The researchers' technique of producing neurons, or more specifically, what they call induced neuronal stem cells, in a lab dish considerably improves the compatibility of the implanted cells, the investigators said. They added that the treated mice showed no ill effects even six months after implantation into important brain regions known as the hippocampus and cortex, brain structures considered important for memory and decisionmaking.
The implanted neurons were fully integrated into the complex network of the brain, the scientists said, showed normal activity and were connected to the original brain cells via newly formed synapses, the normal communication points between nerve cells.

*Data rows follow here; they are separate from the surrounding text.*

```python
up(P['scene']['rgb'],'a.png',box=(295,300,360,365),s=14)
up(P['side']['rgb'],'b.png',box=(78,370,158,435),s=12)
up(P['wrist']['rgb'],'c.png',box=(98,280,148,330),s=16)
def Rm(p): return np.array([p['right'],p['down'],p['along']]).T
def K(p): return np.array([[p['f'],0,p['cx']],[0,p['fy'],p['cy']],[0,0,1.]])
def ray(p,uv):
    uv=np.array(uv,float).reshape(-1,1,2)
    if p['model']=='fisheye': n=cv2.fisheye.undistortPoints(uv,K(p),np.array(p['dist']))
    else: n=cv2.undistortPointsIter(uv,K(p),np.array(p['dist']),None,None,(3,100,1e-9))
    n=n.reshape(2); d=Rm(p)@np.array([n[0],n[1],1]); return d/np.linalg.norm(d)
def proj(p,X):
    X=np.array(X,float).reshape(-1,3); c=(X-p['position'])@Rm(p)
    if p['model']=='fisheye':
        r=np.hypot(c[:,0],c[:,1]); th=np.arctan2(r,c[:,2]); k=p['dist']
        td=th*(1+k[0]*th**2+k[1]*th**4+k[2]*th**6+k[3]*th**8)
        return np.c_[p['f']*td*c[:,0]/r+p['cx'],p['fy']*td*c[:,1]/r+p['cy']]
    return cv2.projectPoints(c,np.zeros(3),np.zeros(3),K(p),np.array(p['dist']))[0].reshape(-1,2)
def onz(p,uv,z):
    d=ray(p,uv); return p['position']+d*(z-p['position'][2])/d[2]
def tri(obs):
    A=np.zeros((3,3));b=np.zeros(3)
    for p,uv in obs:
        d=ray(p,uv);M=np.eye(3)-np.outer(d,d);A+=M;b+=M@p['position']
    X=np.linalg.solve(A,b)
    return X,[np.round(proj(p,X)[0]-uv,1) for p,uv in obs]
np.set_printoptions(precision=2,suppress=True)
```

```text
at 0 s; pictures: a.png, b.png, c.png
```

“We will now be looking specifically at the type of neurons that die off in the brain of Parkinson's patients – namely the dopamine-producing neurons,” Schwamborn said. Dopamine is a neurotransmitter, or information-carrying compound in the brain. In the future, implanted neurons could produce the lacking dopamine directly in the patient's brain and transport it to the appropriate sites, he added, perhaps yielding a so-far elusive cure. The first trials in mice are in progress.